With the wide variety of options for meals at the on-campus dining locations, J2 and Kins, many of our friends have expressed their concerns about having a hard time deciding what to choose to eat. Therefore, we wanted to settle this issue for once and for all.
Essentially, our website personalizes the user's experience by taking into account the user's dietary restrictions and time-of-day for the meal in order to provide a personalized diet plan for a particular meal of the day.
By inspecting a given meal for a given day at a restaurant of choice, we generate the personalized choice of dishes by looking at each dish's dietary restrictions, which is indicated next to the name of each dish. This ensures that all of the recommended dishes will satisfy the user's dietary restrictions. We do this by creating a Python backend to webscrape and analyze the data that communicates with a Javascript/HTML based frontend by using AJAX and Flask.

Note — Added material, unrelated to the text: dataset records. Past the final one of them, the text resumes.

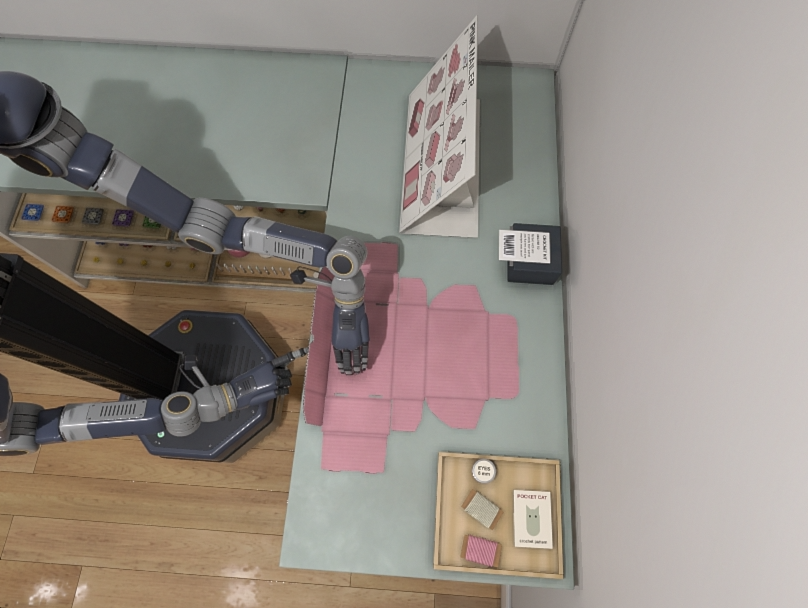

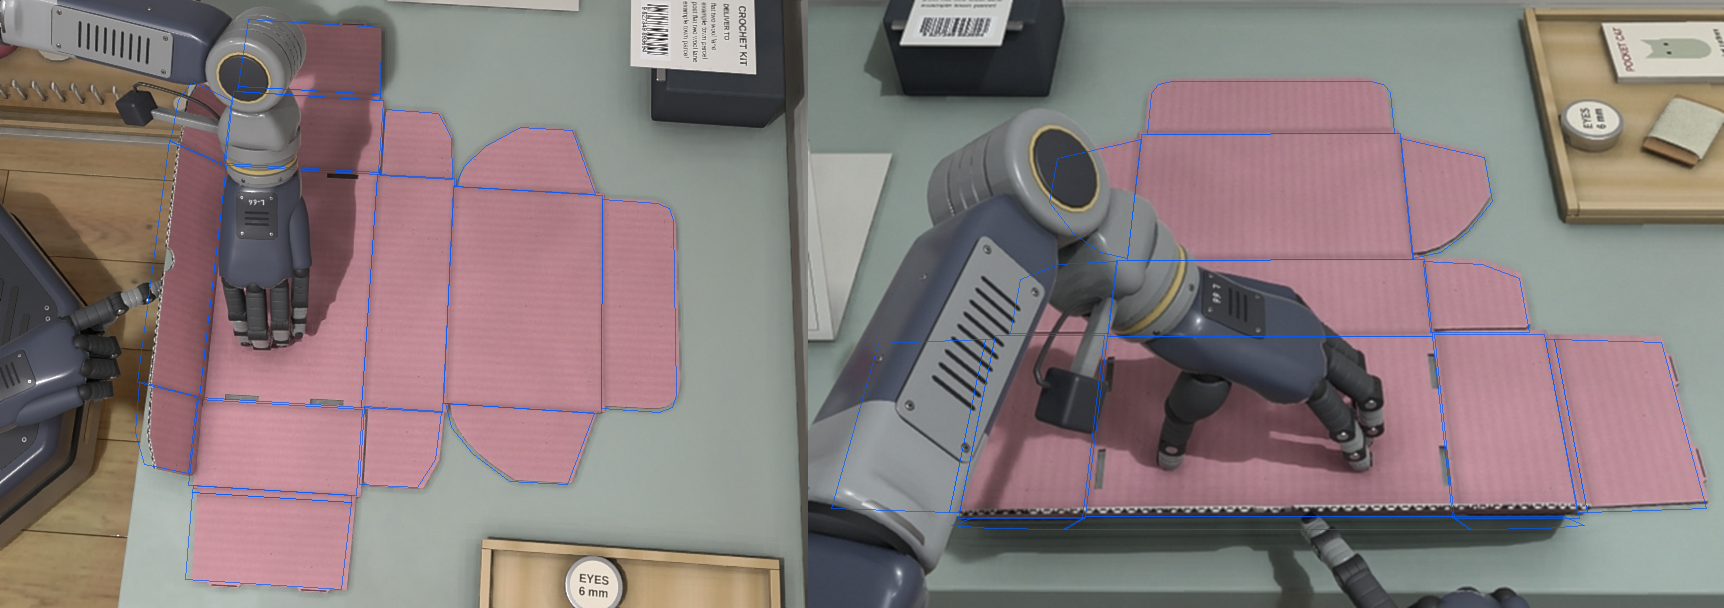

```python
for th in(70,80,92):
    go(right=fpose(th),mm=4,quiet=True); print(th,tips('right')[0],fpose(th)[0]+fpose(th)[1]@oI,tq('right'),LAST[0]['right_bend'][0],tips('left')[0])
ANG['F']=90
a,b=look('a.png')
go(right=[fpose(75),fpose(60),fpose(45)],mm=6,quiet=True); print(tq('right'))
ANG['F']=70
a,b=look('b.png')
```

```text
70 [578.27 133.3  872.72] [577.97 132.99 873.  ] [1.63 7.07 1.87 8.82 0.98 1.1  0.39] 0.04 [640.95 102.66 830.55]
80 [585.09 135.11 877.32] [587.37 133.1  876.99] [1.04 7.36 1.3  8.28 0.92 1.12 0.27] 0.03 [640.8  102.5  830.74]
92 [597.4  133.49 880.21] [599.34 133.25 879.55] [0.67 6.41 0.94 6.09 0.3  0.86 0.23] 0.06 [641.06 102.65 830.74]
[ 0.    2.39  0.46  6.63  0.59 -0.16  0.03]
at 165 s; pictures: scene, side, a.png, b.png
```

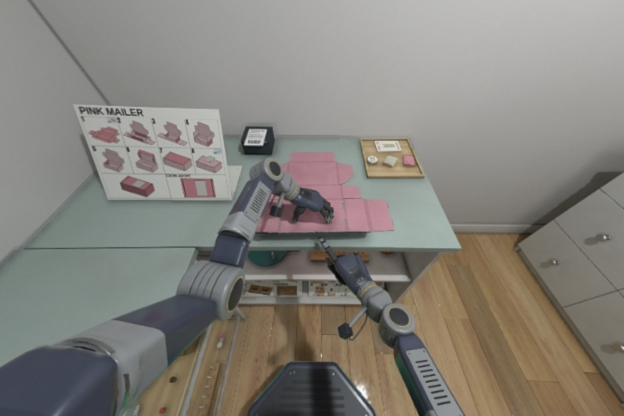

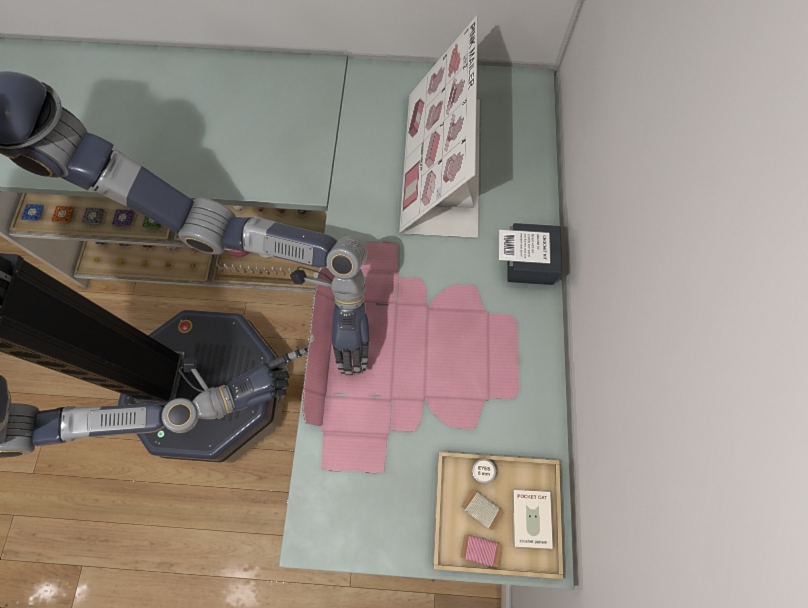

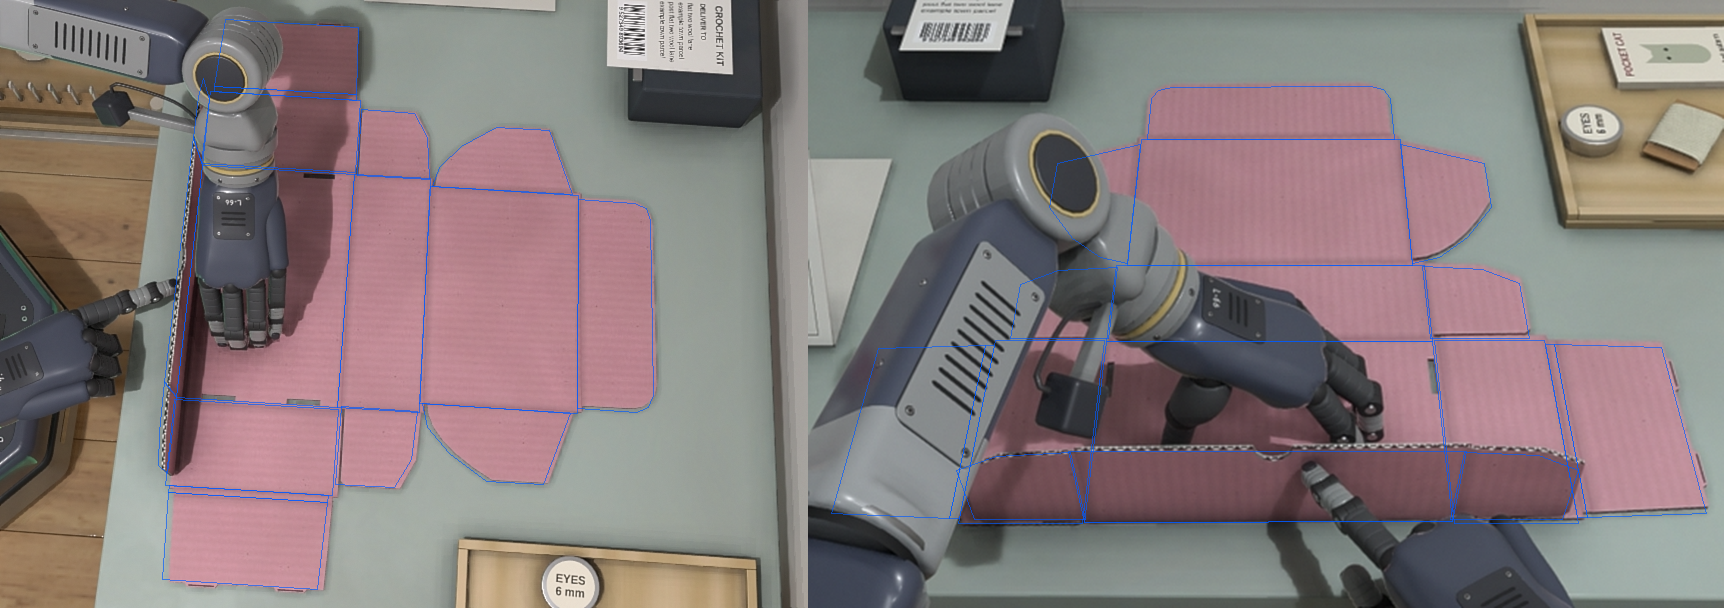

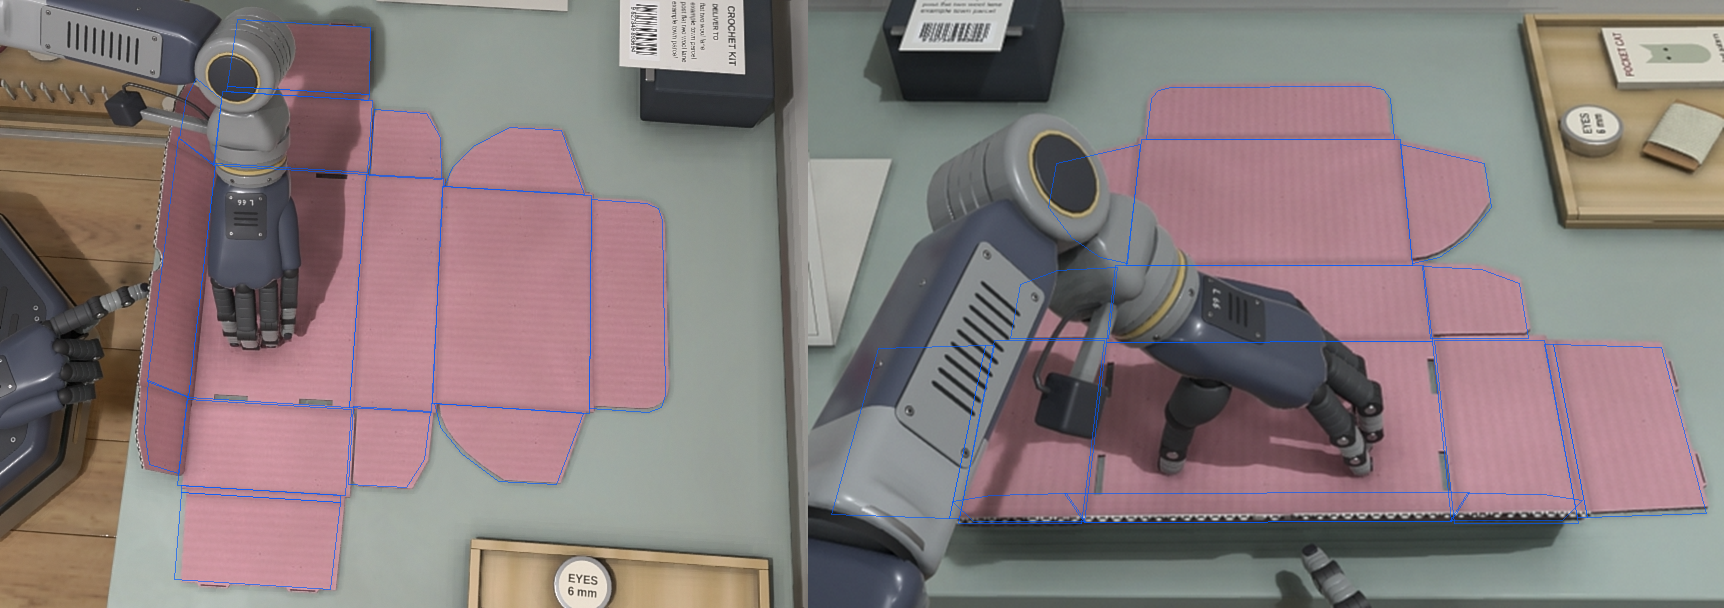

There were two categories of challenges that we faced throughout the event - syntax and algorithmic. For the former, although we had experience working on both Javascript and on Python separately, it was our first time trying to connect the two as frontends and backends. For the latter, the default strategy of choosing dishes is to choose randomly out of all possible options based on restrictions, but we did try to employ some sort of machine learning model to make the caloric inputs work out better, and this was slightly more of a challenge because of time.
The biggest thing that we're proud of is that we have a fully functional web app that was able to fully integrate the frontend Javascript and the backend Python.
We learned several different methods for integrating frontend and backend, including Flask.
At the moment, we only support the menus from J2; however, we plan to extend this to Kins Dining in the near future, along with several other on-campus dining restaurants, including Jester City Limits and Littlefield Patio Cafe.